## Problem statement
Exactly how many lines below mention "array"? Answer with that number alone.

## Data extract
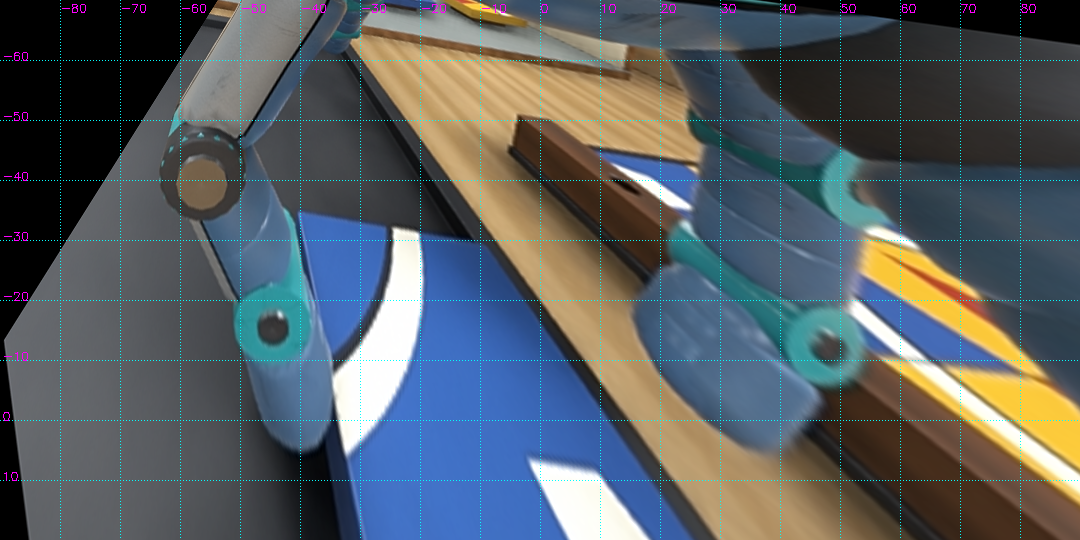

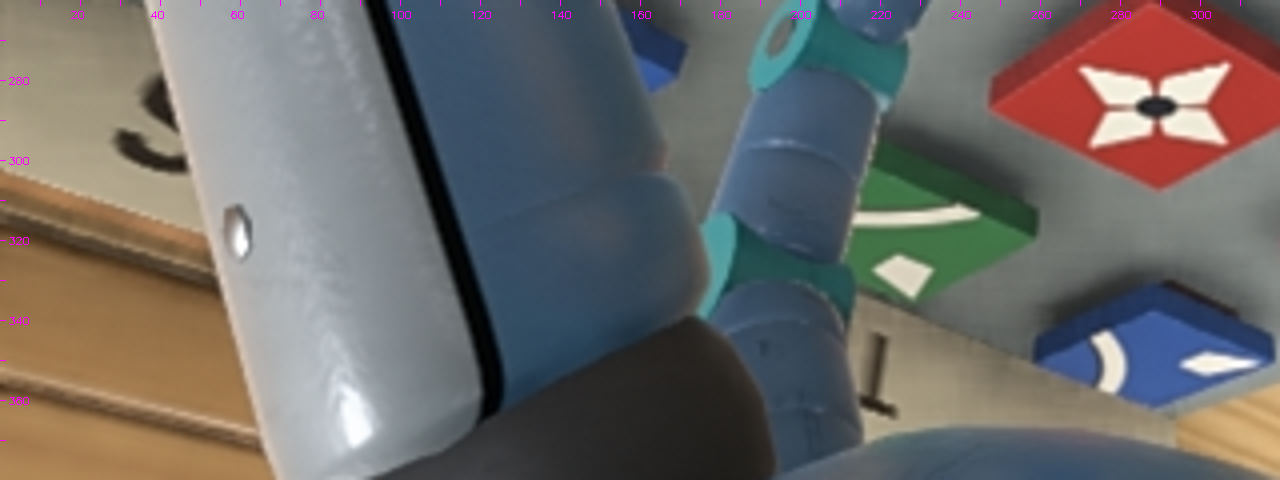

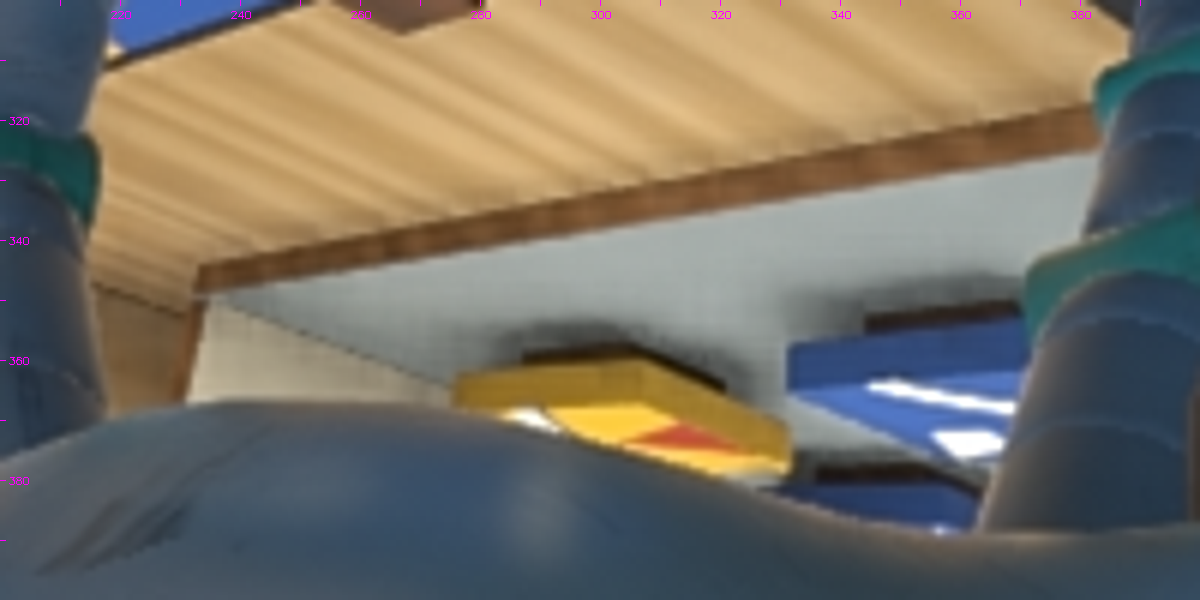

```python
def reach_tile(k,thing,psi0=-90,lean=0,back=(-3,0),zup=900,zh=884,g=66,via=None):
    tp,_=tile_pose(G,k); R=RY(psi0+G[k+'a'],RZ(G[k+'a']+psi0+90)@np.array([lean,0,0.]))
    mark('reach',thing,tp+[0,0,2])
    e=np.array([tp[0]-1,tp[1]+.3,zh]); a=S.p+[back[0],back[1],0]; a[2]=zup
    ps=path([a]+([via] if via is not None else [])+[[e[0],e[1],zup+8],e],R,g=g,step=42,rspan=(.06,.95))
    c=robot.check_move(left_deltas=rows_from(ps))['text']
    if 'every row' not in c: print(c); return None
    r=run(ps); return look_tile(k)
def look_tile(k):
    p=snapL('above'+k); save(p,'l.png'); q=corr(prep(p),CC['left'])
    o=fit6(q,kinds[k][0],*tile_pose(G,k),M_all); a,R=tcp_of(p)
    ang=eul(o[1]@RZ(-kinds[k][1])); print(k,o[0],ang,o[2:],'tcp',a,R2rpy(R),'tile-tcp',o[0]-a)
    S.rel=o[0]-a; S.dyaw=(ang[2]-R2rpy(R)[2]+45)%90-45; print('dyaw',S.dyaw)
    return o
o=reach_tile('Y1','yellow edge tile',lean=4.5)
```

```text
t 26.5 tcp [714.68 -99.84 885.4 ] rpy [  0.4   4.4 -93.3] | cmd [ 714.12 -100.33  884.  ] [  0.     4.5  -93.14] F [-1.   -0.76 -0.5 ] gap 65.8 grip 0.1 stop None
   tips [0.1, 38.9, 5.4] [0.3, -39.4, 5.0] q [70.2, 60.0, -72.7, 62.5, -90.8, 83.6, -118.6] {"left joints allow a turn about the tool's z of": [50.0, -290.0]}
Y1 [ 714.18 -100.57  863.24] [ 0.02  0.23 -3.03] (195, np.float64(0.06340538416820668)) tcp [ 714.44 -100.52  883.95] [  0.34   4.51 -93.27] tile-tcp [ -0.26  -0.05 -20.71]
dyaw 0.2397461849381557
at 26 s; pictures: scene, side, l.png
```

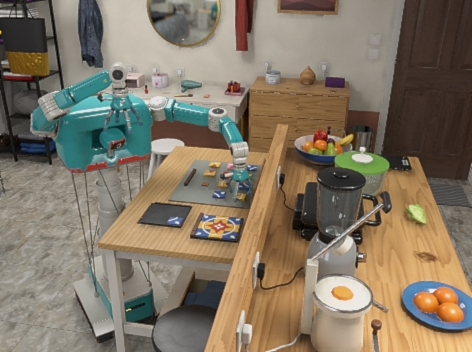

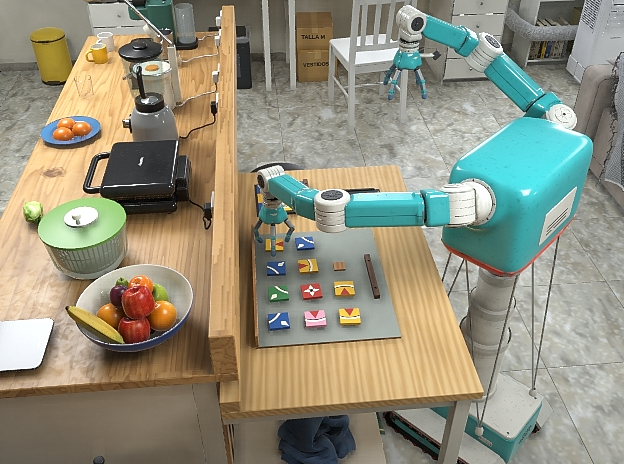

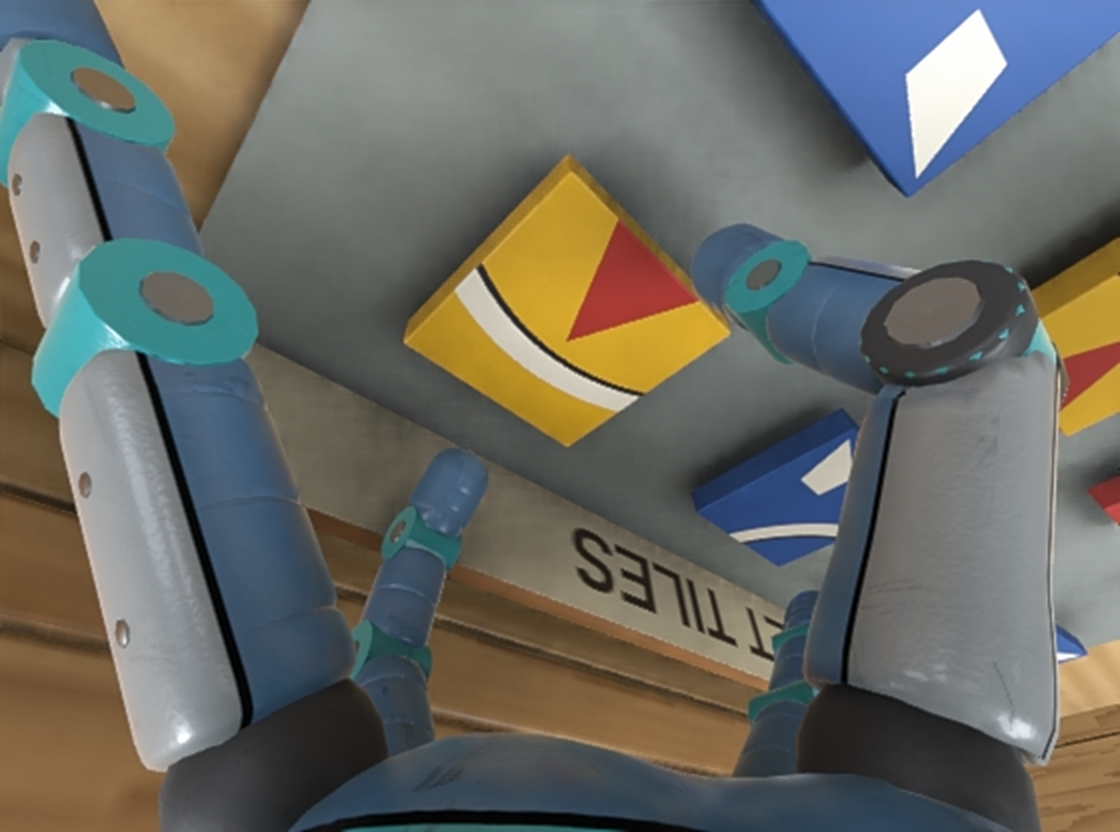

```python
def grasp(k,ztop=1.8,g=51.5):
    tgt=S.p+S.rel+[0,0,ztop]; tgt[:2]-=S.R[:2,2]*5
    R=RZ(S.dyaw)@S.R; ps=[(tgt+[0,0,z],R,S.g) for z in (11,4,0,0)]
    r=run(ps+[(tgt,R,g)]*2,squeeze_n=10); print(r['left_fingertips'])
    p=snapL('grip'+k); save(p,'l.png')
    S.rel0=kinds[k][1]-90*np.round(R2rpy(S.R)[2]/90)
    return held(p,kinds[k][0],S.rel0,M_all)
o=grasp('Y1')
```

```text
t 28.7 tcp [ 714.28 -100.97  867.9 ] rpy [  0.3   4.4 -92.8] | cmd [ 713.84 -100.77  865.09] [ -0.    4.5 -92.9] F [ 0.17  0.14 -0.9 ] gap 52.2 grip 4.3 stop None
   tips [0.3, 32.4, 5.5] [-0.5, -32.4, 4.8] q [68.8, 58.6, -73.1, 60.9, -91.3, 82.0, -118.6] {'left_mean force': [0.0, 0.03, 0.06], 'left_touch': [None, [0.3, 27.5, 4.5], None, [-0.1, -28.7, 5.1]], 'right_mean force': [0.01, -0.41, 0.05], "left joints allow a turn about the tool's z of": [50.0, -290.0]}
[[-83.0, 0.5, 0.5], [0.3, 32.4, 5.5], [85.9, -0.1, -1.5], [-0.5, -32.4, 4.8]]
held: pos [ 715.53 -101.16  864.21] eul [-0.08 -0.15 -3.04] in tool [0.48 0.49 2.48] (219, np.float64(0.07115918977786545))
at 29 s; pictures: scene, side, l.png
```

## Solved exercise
2